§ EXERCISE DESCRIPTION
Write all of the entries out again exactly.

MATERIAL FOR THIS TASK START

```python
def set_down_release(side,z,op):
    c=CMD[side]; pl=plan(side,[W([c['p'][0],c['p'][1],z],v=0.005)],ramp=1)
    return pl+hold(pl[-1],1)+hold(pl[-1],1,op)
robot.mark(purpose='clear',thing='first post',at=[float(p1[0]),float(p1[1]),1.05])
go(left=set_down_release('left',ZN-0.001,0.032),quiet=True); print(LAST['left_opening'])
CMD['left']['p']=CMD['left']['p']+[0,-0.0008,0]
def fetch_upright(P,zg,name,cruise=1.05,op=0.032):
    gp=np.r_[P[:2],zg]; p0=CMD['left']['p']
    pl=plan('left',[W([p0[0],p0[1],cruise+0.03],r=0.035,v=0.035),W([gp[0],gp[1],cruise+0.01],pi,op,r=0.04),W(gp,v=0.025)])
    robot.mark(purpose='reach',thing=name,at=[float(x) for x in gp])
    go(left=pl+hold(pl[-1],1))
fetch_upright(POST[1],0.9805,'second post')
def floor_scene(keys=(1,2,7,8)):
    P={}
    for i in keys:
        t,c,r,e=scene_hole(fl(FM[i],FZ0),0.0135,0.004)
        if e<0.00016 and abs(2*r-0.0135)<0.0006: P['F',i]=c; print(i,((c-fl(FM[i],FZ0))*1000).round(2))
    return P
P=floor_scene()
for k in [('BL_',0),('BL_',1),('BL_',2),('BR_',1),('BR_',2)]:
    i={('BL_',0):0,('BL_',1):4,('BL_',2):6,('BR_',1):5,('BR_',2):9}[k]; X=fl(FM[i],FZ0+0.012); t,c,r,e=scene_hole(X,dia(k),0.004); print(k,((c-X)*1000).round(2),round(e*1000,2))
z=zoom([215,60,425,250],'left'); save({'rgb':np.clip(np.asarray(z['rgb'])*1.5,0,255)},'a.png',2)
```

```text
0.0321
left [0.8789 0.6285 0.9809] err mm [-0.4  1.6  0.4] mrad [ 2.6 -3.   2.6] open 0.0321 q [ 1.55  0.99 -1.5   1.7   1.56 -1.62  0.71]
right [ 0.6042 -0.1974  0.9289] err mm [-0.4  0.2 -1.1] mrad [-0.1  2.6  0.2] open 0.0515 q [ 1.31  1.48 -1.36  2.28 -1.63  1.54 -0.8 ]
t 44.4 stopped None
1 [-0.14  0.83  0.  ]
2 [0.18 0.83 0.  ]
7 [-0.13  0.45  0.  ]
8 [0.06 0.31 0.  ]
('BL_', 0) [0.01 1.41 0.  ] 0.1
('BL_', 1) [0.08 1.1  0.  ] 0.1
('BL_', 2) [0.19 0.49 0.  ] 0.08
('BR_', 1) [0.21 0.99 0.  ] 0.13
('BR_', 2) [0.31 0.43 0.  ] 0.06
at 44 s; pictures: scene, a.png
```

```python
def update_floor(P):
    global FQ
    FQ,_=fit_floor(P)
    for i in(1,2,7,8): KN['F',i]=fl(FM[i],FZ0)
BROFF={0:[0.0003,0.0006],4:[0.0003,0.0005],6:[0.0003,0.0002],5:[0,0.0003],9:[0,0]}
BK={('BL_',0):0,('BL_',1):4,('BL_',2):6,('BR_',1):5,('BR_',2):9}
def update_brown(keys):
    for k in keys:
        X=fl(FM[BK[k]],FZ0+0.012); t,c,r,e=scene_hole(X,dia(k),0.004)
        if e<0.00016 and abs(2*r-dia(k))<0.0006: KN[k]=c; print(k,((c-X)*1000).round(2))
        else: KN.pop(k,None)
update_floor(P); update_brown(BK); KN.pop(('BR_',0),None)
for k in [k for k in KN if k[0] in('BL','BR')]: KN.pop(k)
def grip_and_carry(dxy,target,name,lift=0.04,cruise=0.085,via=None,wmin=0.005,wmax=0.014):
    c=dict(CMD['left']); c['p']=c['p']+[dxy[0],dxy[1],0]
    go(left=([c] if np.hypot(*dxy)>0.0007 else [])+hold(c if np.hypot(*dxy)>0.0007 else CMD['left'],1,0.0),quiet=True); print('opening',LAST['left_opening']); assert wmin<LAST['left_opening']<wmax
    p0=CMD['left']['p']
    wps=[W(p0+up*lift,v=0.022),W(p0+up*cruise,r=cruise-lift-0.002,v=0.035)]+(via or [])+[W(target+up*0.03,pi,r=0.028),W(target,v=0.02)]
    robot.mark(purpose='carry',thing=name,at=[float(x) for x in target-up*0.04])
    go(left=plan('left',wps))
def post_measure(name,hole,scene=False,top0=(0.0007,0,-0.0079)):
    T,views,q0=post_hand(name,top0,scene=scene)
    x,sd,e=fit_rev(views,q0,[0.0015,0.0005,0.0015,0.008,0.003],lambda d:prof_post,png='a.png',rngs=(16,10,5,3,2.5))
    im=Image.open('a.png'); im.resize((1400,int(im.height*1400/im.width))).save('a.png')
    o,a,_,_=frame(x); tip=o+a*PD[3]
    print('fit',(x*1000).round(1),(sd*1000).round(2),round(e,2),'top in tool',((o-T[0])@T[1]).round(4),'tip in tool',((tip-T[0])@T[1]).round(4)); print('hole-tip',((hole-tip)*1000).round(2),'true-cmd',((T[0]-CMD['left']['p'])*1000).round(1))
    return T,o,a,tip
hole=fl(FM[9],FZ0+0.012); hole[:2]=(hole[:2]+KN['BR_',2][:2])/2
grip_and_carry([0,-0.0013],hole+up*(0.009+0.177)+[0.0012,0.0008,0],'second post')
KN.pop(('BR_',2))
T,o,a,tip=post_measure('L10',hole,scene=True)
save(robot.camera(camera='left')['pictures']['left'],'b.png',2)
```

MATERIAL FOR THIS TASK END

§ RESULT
```python
def set_down_release(side,z,op):
    c=CMD[side]; pl=plan(side,[W([c['p'][0],c['p'][1],z],v=0.005)],ramp=1)
    return pl+hold(pl[-1],1)+hold(pl[-1],1,op)
robot.mark(purpose='clear',thing='first post',at=[float(p1[0]),float(p1[1]),1.05])
go(left=set_down_release('left',ZN-0.001,0.032),quiet=True); print(LAST['left_opening'])
CMD['left']['p']=CMD['left']['p']+[0,-0.0008,0]
def fetch_upright(P,zg,name,cruise=1.05,op=0.032):
    gp=np.r_[P[:2],zg]; p0=CMD['left']['p']
    pl=plan('left',[W([p0[0],p0[1],cruise+0.03],r=0.035,v=0.035),W([gp[0],gp[1],cruise+0.01],pi,op,r=0.04),W(gp,v=0.025)])
    robot.mark(purpose='reach',thing=name,at=[float(x) for x in gp])
    go(left=pl+hold(pl[-1],1))
fetch_upright(POST[1],0.9805,'second post')
def floor_scene(keys=(1,2,7,8)):
    P={}
    for i in keys:
        t,c,r,e=scene_hole(fl(FM[i],FZ0),0.0135,0.004)
        if e<0.00016 and abs(2*r-0.0135)<0.0006: P['F',i]=c; print(i,((c-fl(FM[i],FZ0))*1000).round(2))
    return P
P=floor_scene()
for k in [('BL_',0),('BL_',1),('BL_',2),('BR_',1),('BR_',2)]:
    i={('BL_',0):0,('BL_',1):4,('BL_',2):6,('BR_',1):5,('BR_',2):9}[k]; X=fl(FM[i],FZ0+0.012); t,c,r,e=scene_hole(X,dia(k),0.004); print(k,((c-X)*1000).round(2),round(e*1000,2))
z=zoom([215,60,425,250],'left'); save({'rgb':np.clip(np.asarray(z['rgb'])*1.5,0,255)},'a.png',2)
```

```text
0.0321
left [0.8789 0.6285 0.9809] err mm [-0.4  1.6  0.4] mrad [ 2.6 -3.   2.6] open 0.0321 q [ 1.55  0.99 -1.5   1.7   1.56 -1.62  0.71]
right [ 0.6042 -0.1974  0.9289] err mm [-0.4  0.2 -1.1] mrad [-0.1  2.6  0.2] open 0.0515 q [ 1.31  1.48 -1.36  2.28 -1.63  1.54 -0.8 ]
t 44.4 stopped None
1 [-0.14  0.83  0.  ]
2 [0.18 0.83 0.  ]
7 [-0.13  0.45  0.  ]
8 [0.06 0.31 0.  ]
('BL_', 0) [0.01 1.41 0.  ] 0.1
('BL_', 1) [0.08 1.1  0.  ] 0.1
('BL_', 2) [0.19 0.49 0.  ] 0.08
('BR_', 1) [0.21 0.99 0.  ] 0.13
('BR_', 2) [0.31 0.43 0.  ] 0.06
at 44 s; pictures: scene, a.png
```

```python
def update_floor(P):
    global FQ
    FQ,_=fit_floor(P)
    for i in(1,2,7,8): KN['F',i]=fl(FM[i],FZ0)
BROFF={0:[0.0003,0.0006],4:[0.0003,0.0005],6:[0.0003,0.0002],5:[0,0.0003],9:[0,0]}
BK={('BL_',0):0,('BL_',1):4,('BL_',2):6,('BR_',1):5,('BR_',2):9}
def update_brown(keys):
    for k in keys:
        X=fl(FM[BK[k]],FZ0+0.012); t,c,r,e=scene_hole(X,dia(k),0.004)
        if e<0.00016 and abs(2*r-dia(k))<0.0006: KN[k]=c; print(k,((c-X)*1000).round(2))
        else: KN.pop(k,None)
update_floor(P); update_brown(BK); KN.pop(('BR_',0),None)
for k in [k for k in KN if k[0] in('BL','BR')]: KN.pop(k)
def grip_and_carry(dxy,target,name,lift=0.04,cruise=0.085,via=None,wmin=0.005,wmax=0.014):
    c=dict(CMD['left']); c['p']=c['p']+[dxy[0],dxy[1],0]
    go(left=([c] if np.hypot(*dxy)>0.0007 else [])+hold(c if np.hypot(*dxy)>0.0007 else CMD['left'],1,0.0),quiet=True); print('opening',LAST['left_opening']); assert wmin<LAST['left_opening']<wmax
    p0=CMD['left']['p']
    wps=[W(p0+up*lift,v=0.022),W(p0+up*cruise,r=cruise-lift-0.002,v=0.035)]+(via or [])+[W(target+up*0.03,pi,r=0.028),W(target,v=0.02)]
    robot.mark(purpose='carry',thing=name,at=[float(x) for x in target-up*0.04])
    go(left=plan('left',wps))
def post_measure(name,hole,scene=False,top0=(0.0007,0,-0.0079)):
    T,views,q0=post_hand(name,top0,scene=scene)
    x,sd,e=fit_rev(views,q0,[0.0015,0.0005,0.0015,0.008,0.003],lambda d:prof_post,png='a.png',rngs=(16,10,5,3,2.5))
    im=Image.open('a.png'); im.resize((1400,int(im.height*1400/im.width))).save('a.png')
    o,a,_,_=frame(x); tip=o+a*PD[3]
    print('fit',(x*1000).round(1),(sd*1000).round(2),round(e,2),'top in tool',((o-T[0])@T[1]).round(4),'tip in tool',((tip-T[0])@T[1]).round(4)); print('hole-tip',((hole-tip)*1000).round(2),'true-cmd',((T[0]-CMD['left']['p'])*1000).round(1))
    return T,o,a,tip
hole=fl(FM[9],FZ0+0.012); hole[:2]=(hole[:2]+KN['BR_',2][:2])/2
grip_and_carry([0,-0.0013],hole+up*(0.009+0.177)+[0.0012,0.0008,0],'second post')
KN.pop(('BR_',2))
T,o,a,tip=post_measure('L10',hole,scene=True)
save(robot.camera(camera='left')['pictures']['left'],'b.png',2)
```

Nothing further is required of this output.